The memo instructs government agencies to enforce legislation on welfare
President Donald Trump is reportedly preparing to sign a memorandum Thursday that will enforce restrictions on welfare benefits for non-citizens.
The memo instructs government agencies to enforce legislation, signed by President Bill Clinton in 1996, requiring sponsors of immigrants to the United States repay the government for welfare benefits receiving by the person they are sponsoring.
Agencies will inform immigrant sponsors about their obligation to pay back the money, and if they fail to do so, they will ent to collections.
A time limit of ninety days will be given to agencies to update their guidance and will report back to the president on their progress in 180 days.
Sponsor repayment of welfare benefits was passed under the Illegal Immigration Reform and d Immigrant Responsibility Act of 1996.
Despite the bill being passed, it was mostly unenforced.
Democratic Sens.
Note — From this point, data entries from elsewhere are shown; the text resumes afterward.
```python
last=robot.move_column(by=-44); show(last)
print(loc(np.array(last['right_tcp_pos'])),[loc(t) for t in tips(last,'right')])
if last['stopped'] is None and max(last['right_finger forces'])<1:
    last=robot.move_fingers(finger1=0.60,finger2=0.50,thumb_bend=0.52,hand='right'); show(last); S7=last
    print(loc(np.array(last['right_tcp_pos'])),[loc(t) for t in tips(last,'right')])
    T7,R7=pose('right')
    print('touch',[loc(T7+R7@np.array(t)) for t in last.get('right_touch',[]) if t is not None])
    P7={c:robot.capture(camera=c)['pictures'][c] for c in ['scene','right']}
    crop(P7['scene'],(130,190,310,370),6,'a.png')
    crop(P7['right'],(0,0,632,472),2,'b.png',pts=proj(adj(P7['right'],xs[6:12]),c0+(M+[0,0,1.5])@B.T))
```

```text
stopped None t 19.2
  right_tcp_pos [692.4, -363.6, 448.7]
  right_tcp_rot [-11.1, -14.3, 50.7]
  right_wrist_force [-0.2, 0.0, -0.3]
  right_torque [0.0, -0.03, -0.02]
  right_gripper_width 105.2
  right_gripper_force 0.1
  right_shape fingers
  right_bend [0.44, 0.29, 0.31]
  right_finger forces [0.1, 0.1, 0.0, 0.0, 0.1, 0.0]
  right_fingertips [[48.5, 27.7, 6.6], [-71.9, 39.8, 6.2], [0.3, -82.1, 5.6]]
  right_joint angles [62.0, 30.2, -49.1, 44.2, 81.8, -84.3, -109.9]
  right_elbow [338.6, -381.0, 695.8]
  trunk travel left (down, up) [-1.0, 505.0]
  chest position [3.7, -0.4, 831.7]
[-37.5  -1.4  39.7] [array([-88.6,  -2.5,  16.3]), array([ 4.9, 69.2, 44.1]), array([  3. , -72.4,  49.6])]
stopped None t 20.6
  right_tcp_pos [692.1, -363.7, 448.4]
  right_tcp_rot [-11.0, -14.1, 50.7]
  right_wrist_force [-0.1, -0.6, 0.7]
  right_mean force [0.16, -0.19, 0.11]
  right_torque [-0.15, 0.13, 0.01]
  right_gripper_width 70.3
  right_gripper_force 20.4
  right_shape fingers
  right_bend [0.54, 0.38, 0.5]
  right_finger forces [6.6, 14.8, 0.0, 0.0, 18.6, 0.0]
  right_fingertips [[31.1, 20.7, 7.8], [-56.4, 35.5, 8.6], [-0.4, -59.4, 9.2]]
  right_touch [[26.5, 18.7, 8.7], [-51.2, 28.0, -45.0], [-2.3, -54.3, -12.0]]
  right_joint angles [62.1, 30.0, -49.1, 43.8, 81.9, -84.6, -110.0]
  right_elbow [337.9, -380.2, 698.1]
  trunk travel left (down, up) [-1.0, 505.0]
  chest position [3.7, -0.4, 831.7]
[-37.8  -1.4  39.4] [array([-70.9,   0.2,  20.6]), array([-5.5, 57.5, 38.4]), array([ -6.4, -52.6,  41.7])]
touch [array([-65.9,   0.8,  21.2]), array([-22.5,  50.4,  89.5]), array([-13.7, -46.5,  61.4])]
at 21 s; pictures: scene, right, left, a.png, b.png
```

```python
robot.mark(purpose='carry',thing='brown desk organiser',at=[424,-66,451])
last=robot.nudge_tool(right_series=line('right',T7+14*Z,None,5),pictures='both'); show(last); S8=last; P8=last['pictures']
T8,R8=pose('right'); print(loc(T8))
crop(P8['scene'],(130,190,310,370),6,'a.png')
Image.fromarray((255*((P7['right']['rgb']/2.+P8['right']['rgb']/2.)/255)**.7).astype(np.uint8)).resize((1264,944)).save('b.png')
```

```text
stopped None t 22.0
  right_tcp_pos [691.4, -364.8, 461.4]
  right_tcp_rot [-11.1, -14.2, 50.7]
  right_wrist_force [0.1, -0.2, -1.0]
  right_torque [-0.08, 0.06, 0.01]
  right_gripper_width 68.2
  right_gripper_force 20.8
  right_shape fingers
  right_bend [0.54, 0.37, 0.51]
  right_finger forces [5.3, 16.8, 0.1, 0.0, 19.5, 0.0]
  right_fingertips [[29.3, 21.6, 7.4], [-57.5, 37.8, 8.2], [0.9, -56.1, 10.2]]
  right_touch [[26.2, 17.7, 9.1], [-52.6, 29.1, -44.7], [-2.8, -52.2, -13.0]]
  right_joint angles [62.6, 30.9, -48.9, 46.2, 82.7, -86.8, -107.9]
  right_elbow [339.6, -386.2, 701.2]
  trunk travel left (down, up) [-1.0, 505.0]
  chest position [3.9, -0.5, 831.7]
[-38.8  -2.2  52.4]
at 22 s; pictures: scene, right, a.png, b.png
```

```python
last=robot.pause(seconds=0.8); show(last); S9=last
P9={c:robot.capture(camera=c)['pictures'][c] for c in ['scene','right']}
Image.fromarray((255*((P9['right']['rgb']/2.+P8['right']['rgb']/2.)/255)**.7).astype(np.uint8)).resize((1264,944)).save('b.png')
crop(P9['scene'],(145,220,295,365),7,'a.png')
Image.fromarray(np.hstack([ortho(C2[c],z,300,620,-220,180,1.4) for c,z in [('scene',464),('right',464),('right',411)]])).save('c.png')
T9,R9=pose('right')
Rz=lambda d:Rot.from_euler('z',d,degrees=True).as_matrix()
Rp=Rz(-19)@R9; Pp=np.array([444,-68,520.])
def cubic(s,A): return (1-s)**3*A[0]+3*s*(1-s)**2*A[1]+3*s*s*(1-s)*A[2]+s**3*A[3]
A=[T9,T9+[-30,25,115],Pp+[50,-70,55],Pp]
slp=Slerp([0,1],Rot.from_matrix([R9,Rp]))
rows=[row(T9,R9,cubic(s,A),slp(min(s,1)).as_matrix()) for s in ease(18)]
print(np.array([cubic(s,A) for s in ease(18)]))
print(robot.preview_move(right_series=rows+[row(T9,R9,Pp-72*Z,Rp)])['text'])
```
Patrick Leahy and Patty Murray sponsored the bill.
“This executive action will dramatically curb ‘welfare tourism’ and protect U.S. benefits for U.S. families,” a senior administration official told The Daily Caller.
“It will also ensure that immigrant sponsors cannot continue the practice of bringing in large numbers of welfare-dependent immigrants: because they will be financially liable.”
Personal Responsibility and Work Opportunity Reconciliation Act of 1996 has also been required to be enforced by the memo, which asks government agencies to consider the sponsor’s income when deciding if the non-citizen is eligible for welfare benefits.
Some immigrants may no longer meet the eligibility criteria due to the agency bundling the sponsor’s and immigrant’s income.
The administration states that the laws enforcement will aid the protection of the welfare benefits for American citizens.
73 percent of Americans support the idea that immigrants to the U.S. should be able to support themselves financially, according to a poll conducted by America First Policies.
“This is shifting the burden away from the taxpayer and asking people to be self-sufficient,” a senior administration official told the Daily Caller.
“We have our own citizens who are struggling.”
58 percent of all households headed by a non-citizen use at least one welfare program, according to the White House citing a 2015 study from the Center for Immigration Studies
Last week, Trump unveiled his long-awaited immigration overhaul that would dramatically alter how the U.S. accepts people into the country.
The move aims to upend the system and would favor admissions based on merit rather than family ties and will reject those who don’t meet the requirements.
“If adopted, our plan will transform America’s immigration system into the pride of our nation and the envy of the modern world,” Trump said from the Rose Garden.